Les ouvrages consacrés aux tueurs, et plus particulièrement aux mass-murders et aux serial-killers, sont loin d’être rares. La fascination du public pour ces criminels sortant du lot est à la fois ancienne et durable. Mais, tout particulièrement depuis l’apparition d’Hannibal Lecter sur les grands écrans dans les années quatre-vingts, un autre personnage, presque aussi étrange, se manifeste à la marge avec une régularité déconcertante. Ce fameux « profiler », pendant légal et moins ténébreux du tueur en série, n’est-il qu’une invention romanesque ? Ou bien, au contraire, existe-t-il véritablement ? Et si oui, quel est donc le « profil » du véritable « profiler » ? Dans cet ouvrage passionnant, Véronique Chalmet apporte des éléments de réponse.

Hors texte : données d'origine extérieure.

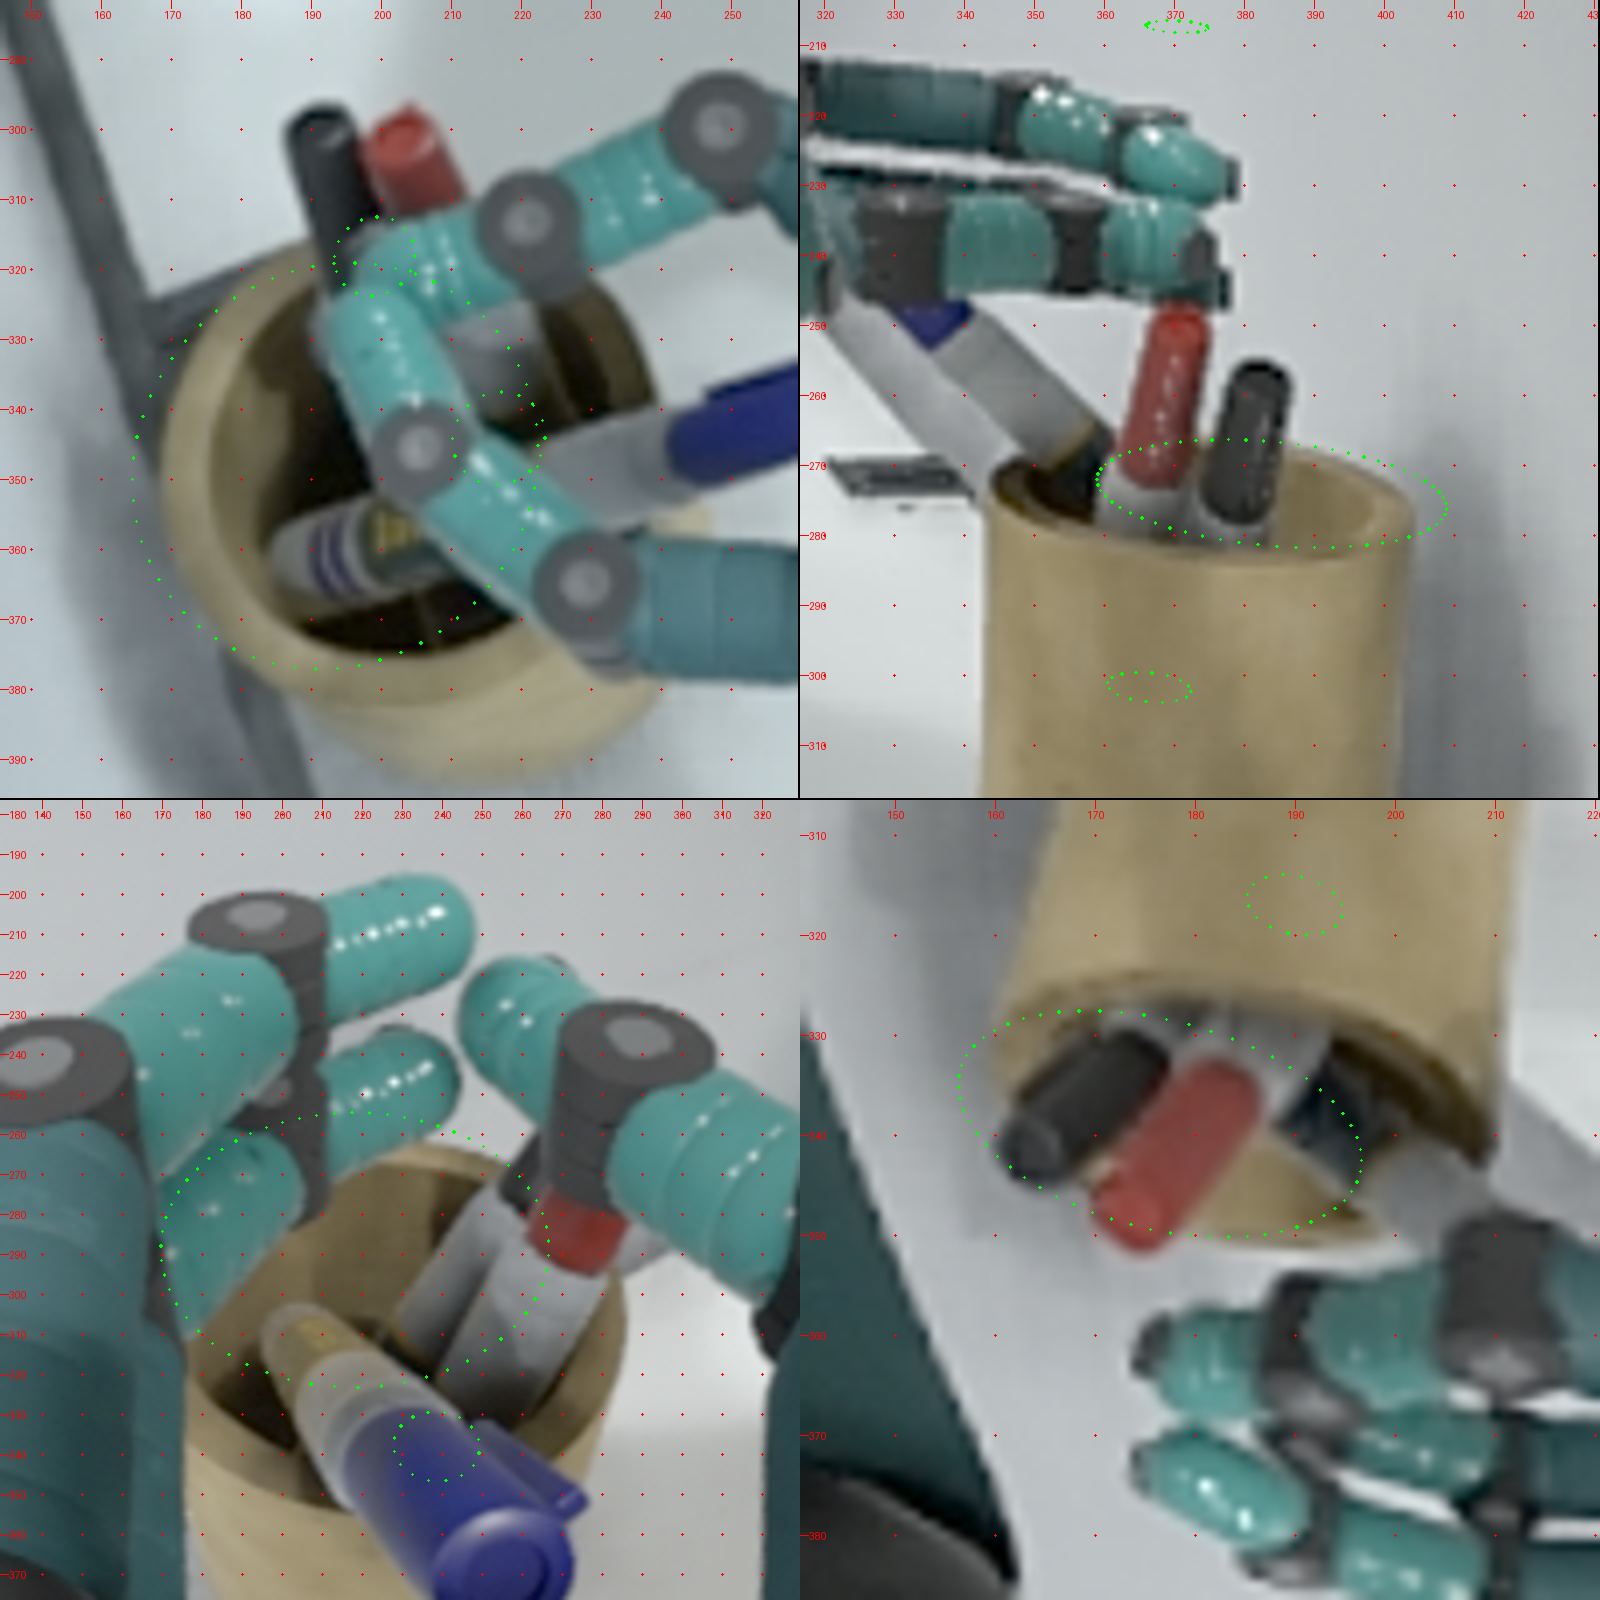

Après une introduction de quelques pages qui retrace sommairement l’histoire de la naissance des profilers – datée très précisément à 1956, lorsque le psychiatre James Brussels donne, avec une précision digne d’un Sherlock Holmes, le portrait type du Mad Bomber qui terrorise New York depuis plus de quinze ans – depuis les premières analyses du comportement à des fins d’investigation pratiquées dès le moyen-âge jusqu’au développement du profiling à la fin du vingtième siècle et à ses succès tout particulièrement dans la traque des serial-killers, Véronique Chalmet retrace la biographie de six experts en tueurs. Six experts parmi lesquels cinq américains, car, explique-t-elle, « on les trouve là où sévit le plus grand nombre de serial-killers, essentiellement aux États-Unis. En quelque sorte, le besoin crée la demande. » Mais ces experts, quels sont-ils véritablement ?

« Le profiling, c’est essayer de dessiner la carte qui définit l’esprit d’un tueur. Il faut posséder cette carte pour pouvoir le prendre en chasse. »

Robert Ressler, jeune passionné de criminologie, s’inscrit à l’Université du Michigan, pionnière dans l’étude du comportement criminel, entre au FBI, enseigne la négociation lors des prises d’otages, multiplie les échanges avec psychiatres et légistes, et peu à peu se met à comprendre les serial-killers, leur mode opératoire, leur psychologie. Il déjoue les lourdeurs de l’administration pour les rencontrer en face-à-face dans les prisons et comprend rapidement qu’ « il est impossible de s’engager dans une conversation avec le démon et d’en sortir indemne. » Une série de rencontres terrifiantes au terme desquelles il formera des centaines d’enquêteurs aux principes du profiling. Fasciné par sa carrière, Thomas Harris s’en inspirera pour créer un archétype romanesque, le célébrissime Jack Crawford du « Silence des Agneaux ».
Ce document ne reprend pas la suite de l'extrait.